The use of the Latin alphabet was just one way to do that. The reason here was not so much to make Turks magically modern, it was to alienate them from their previous history. Because anyone who was taught to read after the reforms could not read any of the old Ottoman literature. They would only be able to read new things that were published. All of the old books in the Arabic script would be unreadable to a new generation that only knew the Latin alphabet. It was that kind of massive social engineering that Ataturk wanted. He was waging war against Turkish culture as it then existed because he thought that was what was needed for Turkey to survive.

I don't think any of the Slavic countries were in a similar position. They were already very open to the West and there was already a lot of common ground. They didn't need to take such a drastic step.

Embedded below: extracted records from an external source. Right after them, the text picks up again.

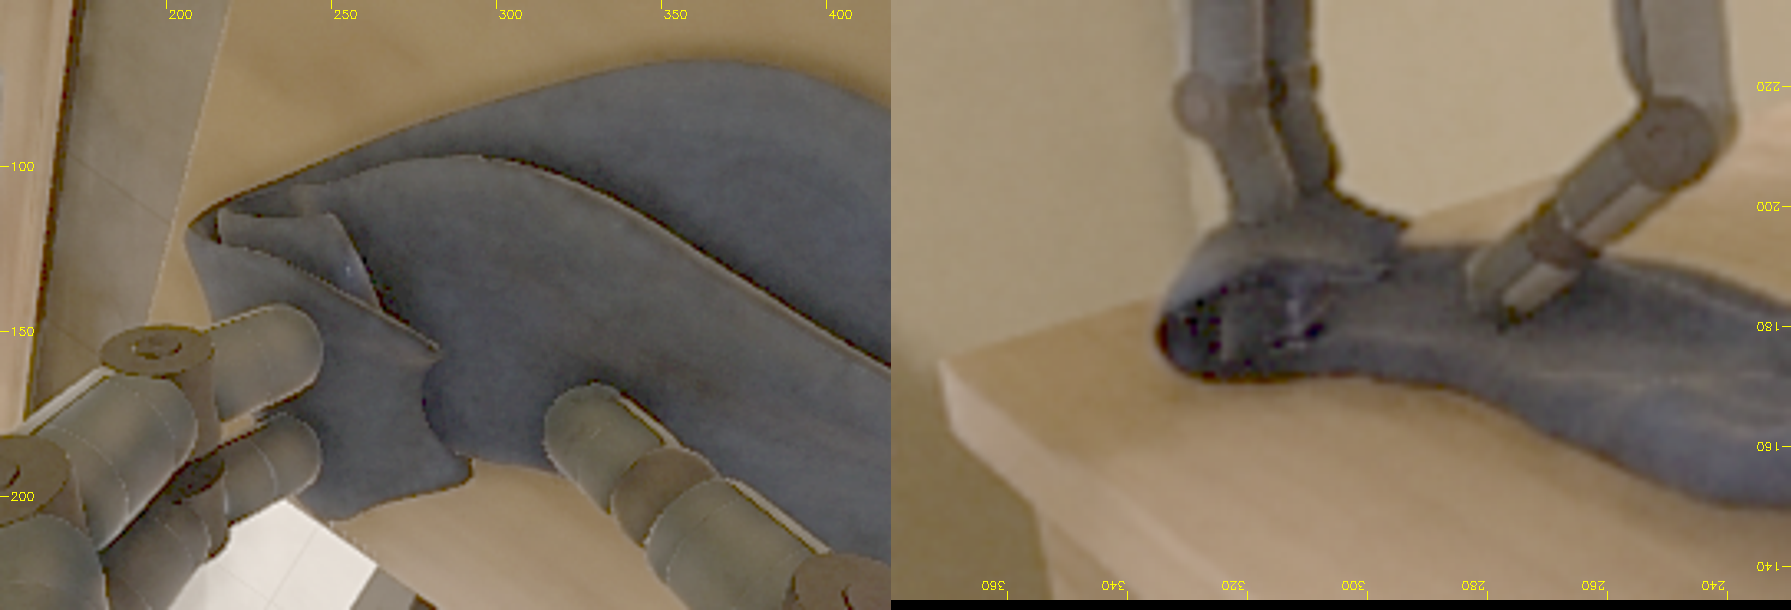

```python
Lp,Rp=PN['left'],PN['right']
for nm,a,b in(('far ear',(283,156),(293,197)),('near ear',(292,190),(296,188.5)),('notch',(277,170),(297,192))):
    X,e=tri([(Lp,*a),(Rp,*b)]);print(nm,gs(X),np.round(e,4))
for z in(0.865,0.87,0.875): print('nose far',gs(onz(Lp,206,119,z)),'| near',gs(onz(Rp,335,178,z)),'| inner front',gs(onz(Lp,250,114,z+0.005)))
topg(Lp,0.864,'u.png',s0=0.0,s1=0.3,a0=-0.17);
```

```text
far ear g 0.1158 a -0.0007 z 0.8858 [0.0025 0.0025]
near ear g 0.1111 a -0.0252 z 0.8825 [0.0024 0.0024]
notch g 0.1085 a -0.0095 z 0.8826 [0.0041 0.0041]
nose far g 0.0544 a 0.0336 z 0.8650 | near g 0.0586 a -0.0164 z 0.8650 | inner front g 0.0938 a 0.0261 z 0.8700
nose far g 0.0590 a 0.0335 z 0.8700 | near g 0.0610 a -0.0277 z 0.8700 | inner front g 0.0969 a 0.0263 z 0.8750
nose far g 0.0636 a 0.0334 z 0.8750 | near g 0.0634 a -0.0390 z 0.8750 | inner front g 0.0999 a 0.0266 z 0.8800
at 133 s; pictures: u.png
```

I get your point about what Attaturk wanted to do in Turkey, but it would seem to me, with regards to what I have the part of your quote I have just put in Bold, that this is exactly what a certain system of government that ruled over much of eastern Europe for most of the 20th century would want to do, ie Communist governments.

This is especially in the early stages of these Communist governments, where there was quite a strong and often sincere ideological push to modernise at all costs (as opposed to the equally brutal, but more pragmatic forms of authoritarian rule that the Soviet Union later moved to).

The ironic thing of course about the Soviet Union and other Communist nations was of course that despite politically opposing the West, they saught to in many culturally Westernise their nations, because the Western way of life was seen as more progressive that their own traditional cultures. I believe that at one stage Mao Zedong did at least contemplate the idea of China adopting the Roman alphabet?